GW: When did the theatre bug bite?

ER: I would say from the age of four, I was like, “I’m going to be an actor!”. But I’d look at all the lighting and sound people in their bio box going, “Gee, they look cool … but that’s not my job. I'll do the acting.” And then in my gap year, I auditioned for a role in a musical with Darwin’s Cavenagh Theatre Company, which no longer exists. They loved the acting, but when I started singing, I saw their faces drop and I was like, “Well, I guess I don’t have the part”. I volunteered to work with their stage manager, and I discovered that with acting, I always loved having the audience … I never liked the rehearsals, but with stage management, I felt, “Wow, rehearsals are fun! Shows are fun!” I discovered how much fun I could have, and I was like, “Well, you know what? I think I ought to do something I’m going to like most of the time – so I had better go to a uni that teaches an overview”.

Image: The Other Side of Me. Composite photography by Paz Tassone and Elizabeth Rogers.

GW: We first met at Artback NT, where you were a creative producer for five years.
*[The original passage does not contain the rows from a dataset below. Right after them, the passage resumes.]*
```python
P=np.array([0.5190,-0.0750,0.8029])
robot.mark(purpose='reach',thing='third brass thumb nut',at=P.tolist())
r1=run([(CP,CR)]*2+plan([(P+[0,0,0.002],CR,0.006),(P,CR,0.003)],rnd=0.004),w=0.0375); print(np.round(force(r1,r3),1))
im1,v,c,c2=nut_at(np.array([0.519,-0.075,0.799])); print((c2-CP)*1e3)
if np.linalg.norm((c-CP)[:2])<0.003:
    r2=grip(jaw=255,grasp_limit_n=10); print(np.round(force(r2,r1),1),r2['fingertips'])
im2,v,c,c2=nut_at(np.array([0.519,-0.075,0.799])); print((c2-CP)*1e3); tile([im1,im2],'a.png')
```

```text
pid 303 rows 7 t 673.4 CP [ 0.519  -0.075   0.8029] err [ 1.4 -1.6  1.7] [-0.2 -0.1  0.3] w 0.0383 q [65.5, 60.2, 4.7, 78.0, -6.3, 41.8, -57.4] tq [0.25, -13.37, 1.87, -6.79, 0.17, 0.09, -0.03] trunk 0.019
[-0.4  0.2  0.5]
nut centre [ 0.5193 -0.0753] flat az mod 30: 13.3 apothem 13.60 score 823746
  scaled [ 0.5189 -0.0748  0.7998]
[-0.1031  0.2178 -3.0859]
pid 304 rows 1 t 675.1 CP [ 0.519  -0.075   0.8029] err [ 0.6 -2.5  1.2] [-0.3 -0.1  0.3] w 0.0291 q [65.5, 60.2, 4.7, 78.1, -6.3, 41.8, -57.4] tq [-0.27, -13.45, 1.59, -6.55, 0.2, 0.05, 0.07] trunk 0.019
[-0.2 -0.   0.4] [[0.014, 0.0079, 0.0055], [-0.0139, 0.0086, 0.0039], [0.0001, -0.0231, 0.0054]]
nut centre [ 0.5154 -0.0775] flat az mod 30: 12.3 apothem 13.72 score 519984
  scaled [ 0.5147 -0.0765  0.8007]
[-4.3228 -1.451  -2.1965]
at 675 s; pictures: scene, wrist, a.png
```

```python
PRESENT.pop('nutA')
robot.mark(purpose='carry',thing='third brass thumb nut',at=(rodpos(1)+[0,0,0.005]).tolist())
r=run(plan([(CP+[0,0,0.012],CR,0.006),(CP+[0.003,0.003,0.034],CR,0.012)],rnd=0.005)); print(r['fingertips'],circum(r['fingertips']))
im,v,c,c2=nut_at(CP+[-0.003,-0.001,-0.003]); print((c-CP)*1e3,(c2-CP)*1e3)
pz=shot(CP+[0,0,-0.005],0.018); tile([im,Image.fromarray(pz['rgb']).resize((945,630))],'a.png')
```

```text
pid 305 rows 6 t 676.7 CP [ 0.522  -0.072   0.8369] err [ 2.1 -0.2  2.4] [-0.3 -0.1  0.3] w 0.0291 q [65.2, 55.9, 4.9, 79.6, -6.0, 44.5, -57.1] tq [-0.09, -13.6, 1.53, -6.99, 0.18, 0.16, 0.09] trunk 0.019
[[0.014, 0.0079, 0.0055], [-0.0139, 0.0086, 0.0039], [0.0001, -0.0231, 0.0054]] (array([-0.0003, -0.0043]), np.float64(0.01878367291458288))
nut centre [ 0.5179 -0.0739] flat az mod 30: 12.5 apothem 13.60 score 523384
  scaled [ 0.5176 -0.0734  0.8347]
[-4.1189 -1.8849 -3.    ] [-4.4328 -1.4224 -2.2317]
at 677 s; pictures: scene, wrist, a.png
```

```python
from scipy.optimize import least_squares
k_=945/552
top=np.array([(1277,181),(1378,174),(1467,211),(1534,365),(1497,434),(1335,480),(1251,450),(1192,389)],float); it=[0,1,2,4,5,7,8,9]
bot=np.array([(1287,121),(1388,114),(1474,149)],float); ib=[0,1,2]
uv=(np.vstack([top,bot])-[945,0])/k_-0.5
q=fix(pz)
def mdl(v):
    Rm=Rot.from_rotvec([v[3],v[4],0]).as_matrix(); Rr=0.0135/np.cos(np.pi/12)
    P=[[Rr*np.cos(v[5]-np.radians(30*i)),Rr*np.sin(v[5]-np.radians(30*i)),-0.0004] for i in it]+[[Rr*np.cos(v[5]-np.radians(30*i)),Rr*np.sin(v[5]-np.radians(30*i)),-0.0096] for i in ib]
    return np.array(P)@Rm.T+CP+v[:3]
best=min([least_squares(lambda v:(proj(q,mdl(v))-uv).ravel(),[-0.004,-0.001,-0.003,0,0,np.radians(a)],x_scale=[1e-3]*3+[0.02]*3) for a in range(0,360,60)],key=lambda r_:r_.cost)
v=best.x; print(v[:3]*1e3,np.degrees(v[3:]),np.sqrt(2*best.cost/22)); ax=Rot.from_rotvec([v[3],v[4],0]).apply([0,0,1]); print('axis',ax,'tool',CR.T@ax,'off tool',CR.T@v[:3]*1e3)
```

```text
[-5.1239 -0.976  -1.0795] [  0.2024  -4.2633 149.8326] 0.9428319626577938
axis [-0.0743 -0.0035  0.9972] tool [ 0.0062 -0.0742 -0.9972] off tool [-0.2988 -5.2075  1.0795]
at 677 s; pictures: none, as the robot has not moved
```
How did that opportunity present?

ER: When I left university, I was a stage manager. I thought that was safe, because if you made a mistake, you could potentially kill people with lighting or sound. And I thought, “Yeah, I’ve made a safe choice”, but then I’ve seen that it’s actually quite dangerous as a stage manager too … if you call something wrong and something’s flying in and out of the roof. I did that for about eight years before I could see imbalances with scheduling and thought, “The crew don’t get anywhere near the number of breaks that performers get, so I need to rectify this.” And I thought, “Well, that’s the production manager’s job, so I’ll move into that space”, which is when I started production managing shows. Then I met that guy who brought me back to Darwin. That relationship didn’t work out, but Darwin did! Even so, it took me 10 years to find employment in Darwin, which only happened because of a meeting I had with Sean Pardy, the Artistic Director of Brown’s Mart at that time, who had my CV. He forwarded it to the Darwin Festival where I got a production administrator role in 2015. I arrived at Artback NT because I needed a gap year after the festival. I broke my leg while a festival was on, which was exhausting! So, I had a year off and then I happened to go to a music gig and met Louise Partos, who was the Executive Officer of Artback NT at the time, and Louise said, “I’ve got a job going – apply,” and I was like, “Oh, I’ll take look at your organisation”. My response was, “Whoa! They do so much cool stuff … and yes, I’m applying.” The role required a lot of the production skills that I had, and the new skills I learned were the producing skills. It was quite a lot to learn, but Louise was excellent to learn from.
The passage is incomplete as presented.